Optimal Conditionally Unbiased Bounded-Influence Inference in Dynamic Location and Scale Models

This article studies the local robustness of estimators and tests for the conditional location and scale parameters in a strictly stationary time series model. We first derive optimal bounded-influence estimators for such settings under a conditionally Gaussian reference model. Based on these results, we obtain optimal bounded-influence versions of the classical likelihood-based tests for parametric hypotheses. We propose a feasible and efficient algorithm for the computation of our robust estimators, which uses analytical Laplace approximations to estimate the auxiliary recentering vectors, ensuring Fisher consistency in robust estimation. This strongly reduces the computation time by avoiding the simulation of multidimensional integrals, a task that typically must be addressed in the robust estimation of nonlinear models for time series.
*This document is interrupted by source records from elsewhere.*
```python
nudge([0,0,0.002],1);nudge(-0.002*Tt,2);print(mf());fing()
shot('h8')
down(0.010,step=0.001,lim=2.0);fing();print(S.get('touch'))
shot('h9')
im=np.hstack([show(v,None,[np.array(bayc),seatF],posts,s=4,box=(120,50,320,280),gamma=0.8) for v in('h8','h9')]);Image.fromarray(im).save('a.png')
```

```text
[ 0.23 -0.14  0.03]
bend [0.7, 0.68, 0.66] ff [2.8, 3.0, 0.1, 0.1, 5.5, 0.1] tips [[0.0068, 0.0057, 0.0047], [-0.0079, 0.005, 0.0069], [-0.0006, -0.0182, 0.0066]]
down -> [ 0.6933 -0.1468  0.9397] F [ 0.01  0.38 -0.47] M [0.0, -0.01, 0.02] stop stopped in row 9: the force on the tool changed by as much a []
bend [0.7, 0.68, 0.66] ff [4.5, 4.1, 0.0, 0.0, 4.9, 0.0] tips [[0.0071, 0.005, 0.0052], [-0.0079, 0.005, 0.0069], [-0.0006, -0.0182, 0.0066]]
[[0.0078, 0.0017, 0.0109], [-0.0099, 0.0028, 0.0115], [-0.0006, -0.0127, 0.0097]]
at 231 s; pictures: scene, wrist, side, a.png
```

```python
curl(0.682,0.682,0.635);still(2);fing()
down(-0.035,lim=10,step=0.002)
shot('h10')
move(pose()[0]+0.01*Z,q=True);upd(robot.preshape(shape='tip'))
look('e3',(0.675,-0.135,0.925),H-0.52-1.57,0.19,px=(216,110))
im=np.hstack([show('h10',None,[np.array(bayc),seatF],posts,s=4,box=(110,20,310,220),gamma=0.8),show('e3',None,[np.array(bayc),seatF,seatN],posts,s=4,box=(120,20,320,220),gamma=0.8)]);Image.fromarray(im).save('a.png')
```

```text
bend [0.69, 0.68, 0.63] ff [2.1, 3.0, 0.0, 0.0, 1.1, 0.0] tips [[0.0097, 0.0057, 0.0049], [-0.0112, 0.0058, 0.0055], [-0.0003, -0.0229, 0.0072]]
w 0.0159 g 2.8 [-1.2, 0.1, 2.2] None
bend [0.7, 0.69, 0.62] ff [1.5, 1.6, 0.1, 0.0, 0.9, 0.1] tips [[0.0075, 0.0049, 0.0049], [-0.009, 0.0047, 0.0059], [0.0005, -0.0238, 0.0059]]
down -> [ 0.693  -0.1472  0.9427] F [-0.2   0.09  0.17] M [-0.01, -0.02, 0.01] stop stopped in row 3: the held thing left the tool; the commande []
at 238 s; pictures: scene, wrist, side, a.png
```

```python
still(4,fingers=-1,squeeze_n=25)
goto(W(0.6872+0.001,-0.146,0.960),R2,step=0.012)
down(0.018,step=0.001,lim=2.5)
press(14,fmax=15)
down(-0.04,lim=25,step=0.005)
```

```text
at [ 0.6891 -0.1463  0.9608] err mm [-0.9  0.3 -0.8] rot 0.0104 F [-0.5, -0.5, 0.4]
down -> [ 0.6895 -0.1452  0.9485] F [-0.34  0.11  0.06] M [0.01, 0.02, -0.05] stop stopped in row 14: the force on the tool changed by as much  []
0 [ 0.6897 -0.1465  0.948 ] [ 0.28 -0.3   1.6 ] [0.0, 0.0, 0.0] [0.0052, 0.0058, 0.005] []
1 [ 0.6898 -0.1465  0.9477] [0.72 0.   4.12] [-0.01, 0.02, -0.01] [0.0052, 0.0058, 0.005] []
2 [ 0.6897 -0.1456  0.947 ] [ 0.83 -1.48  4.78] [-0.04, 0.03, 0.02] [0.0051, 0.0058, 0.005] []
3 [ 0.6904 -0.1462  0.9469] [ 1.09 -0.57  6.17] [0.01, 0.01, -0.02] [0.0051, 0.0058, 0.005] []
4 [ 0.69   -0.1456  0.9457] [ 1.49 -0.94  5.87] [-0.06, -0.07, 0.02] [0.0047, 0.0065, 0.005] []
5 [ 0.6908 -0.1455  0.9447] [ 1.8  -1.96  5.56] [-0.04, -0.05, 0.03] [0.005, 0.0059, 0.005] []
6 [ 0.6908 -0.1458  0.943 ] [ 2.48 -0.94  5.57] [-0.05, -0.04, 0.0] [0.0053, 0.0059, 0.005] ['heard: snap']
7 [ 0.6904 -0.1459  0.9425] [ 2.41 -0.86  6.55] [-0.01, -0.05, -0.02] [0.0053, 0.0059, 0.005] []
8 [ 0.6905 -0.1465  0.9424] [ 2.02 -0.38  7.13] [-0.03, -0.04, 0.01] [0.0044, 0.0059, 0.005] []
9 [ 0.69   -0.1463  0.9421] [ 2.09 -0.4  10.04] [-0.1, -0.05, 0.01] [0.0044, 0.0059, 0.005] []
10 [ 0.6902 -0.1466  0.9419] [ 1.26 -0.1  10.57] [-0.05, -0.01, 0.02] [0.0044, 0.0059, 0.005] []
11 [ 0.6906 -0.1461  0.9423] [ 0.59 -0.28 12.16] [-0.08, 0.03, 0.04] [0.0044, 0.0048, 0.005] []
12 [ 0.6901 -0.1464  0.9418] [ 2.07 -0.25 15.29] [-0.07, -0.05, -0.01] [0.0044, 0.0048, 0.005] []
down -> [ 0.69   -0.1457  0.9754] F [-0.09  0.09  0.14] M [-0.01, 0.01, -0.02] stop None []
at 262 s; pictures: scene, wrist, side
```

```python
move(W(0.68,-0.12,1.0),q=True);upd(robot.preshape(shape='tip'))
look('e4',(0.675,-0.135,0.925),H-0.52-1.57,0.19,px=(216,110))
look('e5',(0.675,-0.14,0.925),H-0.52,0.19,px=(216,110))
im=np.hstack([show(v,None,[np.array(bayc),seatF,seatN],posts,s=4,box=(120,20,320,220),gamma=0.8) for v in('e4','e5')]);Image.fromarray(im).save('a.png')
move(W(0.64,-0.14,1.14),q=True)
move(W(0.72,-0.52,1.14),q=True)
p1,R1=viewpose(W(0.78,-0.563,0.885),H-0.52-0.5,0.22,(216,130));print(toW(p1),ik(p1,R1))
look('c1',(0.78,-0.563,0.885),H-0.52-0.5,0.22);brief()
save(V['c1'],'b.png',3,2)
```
In some Monte Carlo simulations of an AR(1)-ARCH(1) process, we show that our robust procedures maintain a very high efficiency under ideal model conditions and at the same time perform very satisfactorily under several forms of departure from conditional normality. In contrast, classical pseudo-maximum likelihood inference procedures are found to be highly inefficient under such local model misspecifications. These patterns are confirmed by an application to robust testing for autoregressive conditional heteroscedasticity.